洛九江是差點就吃了空間亂流大虧的人,對這種方式實在不能茍同。他如今左邊站著寒千嶺,右後方還有雪姊撐腰,有這兩大異種護身,比起自己隊伍的安危,其實洛九江更擔憂其他人的安全。
“我覺得不靠譜。”他悄悄地對寒千嶺道。
“不會有事的,也不會害人。”寒千嶺給他解釋道:“聖地大開時,附近的空間亂流會被它先一步吸納。其實這個空間亂流,我猜它其實是……”
寒千嶺說到後來音量漸低,幾不可聞。洛九江知道他極少說沒有完全把握的話,因而也不刻意追問。
所有將入聖地的隊伍,都領到了人頭數目的聖山石,這便是他們在跨入茫茫空間時,能被聖地發覺吸納的最重要憑證。幾乎每個人都鄭重其事地接過,然後把掛著聖山石的皮繩塞進領口。
“第三串。”洛九江小聲對寒千嶺抱怨道。
他現在脖子上懸著千嶺的龍鱗,藍鱗薄薄一片,緊貼著他的心口;除龍鱗外還掛著師父給他的玉佩,這個和他胸口面板間隔一層裡衣,再有就是這塊皮繩編起的聖山石頭。
寒千嶺也低低地用氣音回他:“嫌重就扔,聖地不挑,有個引子就行……你已經戴上了我的龍鱗。”
這話裡隱含著的資訊有點驚人,洛九江轉頭額外看了對方一眼。
“你隨便猜。”千嶺比口型給他,笑容顯得有點狡黠。
身為朱雀界寄居在此的客隊,寒千嶺得到的待遇一直不錯,在送走由陰半死帶隊的青龍使者後,就輪到了千嶺這一支。
“我們和靈蛇界一起。
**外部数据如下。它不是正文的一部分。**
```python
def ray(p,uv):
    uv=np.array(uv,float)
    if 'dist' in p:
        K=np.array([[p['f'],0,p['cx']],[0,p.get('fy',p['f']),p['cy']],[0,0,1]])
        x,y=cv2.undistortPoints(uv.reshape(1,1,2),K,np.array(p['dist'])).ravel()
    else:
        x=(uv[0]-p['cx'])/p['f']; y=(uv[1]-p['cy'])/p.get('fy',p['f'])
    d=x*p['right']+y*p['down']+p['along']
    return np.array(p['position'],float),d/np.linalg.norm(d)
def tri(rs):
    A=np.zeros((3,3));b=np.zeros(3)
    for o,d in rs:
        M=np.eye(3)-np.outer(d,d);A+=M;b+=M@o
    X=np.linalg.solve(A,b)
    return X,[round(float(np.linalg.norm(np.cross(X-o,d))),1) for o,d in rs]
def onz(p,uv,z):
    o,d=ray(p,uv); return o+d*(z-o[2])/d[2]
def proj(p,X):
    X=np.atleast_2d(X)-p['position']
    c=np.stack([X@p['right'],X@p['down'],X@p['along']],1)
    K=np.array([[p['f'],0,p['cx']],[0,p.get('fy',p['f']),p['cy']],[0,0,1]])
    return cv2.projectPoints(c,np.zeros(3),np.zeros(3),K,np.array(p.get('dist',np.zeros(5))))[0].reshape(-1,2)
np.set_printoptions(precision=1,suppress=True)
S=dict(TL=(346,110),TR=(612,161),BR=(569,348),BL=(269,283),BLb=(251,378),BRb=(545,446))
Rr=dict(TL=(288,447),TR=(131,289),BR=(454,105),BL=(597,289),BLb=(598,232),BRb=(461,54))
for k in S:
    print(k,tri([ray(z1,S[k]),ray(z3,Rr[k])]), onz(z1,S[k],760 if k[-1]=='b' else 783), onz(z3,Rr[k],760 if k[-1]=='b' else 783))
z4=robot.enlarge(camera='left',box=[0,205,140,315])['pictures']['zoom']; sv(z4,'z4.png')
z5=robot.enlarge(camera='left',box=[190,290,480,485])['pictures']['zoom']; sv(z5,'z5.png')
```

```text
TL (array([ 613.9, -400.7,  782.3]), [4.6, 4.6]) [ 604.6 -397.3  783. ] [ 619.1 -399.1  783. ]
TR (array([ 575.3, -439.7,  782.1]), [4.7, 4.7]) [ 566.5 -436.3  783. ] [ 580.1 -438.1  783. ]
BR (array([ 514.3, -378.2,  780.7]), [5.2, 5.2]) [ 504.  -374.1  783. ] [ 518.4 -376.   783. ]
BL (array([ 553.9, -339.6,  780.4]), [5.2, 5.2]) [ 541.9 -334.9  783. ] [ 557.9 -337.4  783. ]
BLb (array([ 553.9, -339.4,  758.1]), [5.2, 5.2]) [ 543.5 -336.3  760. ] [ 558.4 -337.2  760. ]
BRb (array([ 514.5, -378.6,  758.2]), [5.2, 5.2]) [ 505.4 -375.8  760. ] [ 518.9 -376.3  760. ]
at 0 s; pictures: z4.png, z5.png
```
”寒千嶺收斂了笑容,神色仍似往日般冷淡無波,他上前一步,平靜說道。
要知道此行足有上千只隊伍,能令每支落在聖地的不同地點,而隊員又不必分開,正是由於先後順序的問題——據說一齊踏入空間中人將被視為一體,聖地會把他們投放到相同的地方。
而兩支前後進入空間的隊伍,相差的時間可能還不到半盞茶,但位置距離甚至會一南一北,異常遙遠。
三千世界出身的隊伍私下裡結盟,彼此間重新編隊的事,書院是不反對也不支援的。態度就是由著他們去。因而掌管那一道界膜開放的修士只是看了他們一眼,就無疑義地示意他們十五人同站在一起。
“準備好,一路順風。”那修士簡單交代道,然後開啟了一道細細界膜。他袖子一抖,捲起一陣狂風,把這十五人都吹了出去。
“下一隊。”修士機械道。
而在空間之中,洛九江和寒千嶺又是另一番感受。他們都是曾在空間縫隙中走過一遭的人,只是這次少了空間亂流,因而旅程安穩許多,變成一種奇妙的享受。
聖地發出淡淡的接引白光,一行人不由自主地向著那白光投去。按距離何況他們現在的速度來說,要抵達聖地還需少許工夫,洛九江突然想起一事,側頭對寒千嶺道:“我上次從死地出來的時候,也是一路無事,更有種被保護感……”
他如今已經金丹修為,更是身懷道源,與昨日那個仗膽裂死地的築基小子不可同日而語。這才提到上一次橫穿空間縫隙的經歷,他便像被觸及了某個開關一樣,迅速察覺到了眼下些微的一點不對。
“……”
洛九江幾乎是和寒千嶺同時飛快轉頭,兩人齊齊對著漆黑空間裡某個空空如也的方向呵斥道:“什麼人!”
空間漆黑、安靜、又平靜。沒有任何東西被激發,也沒有絲毫身影被顯現。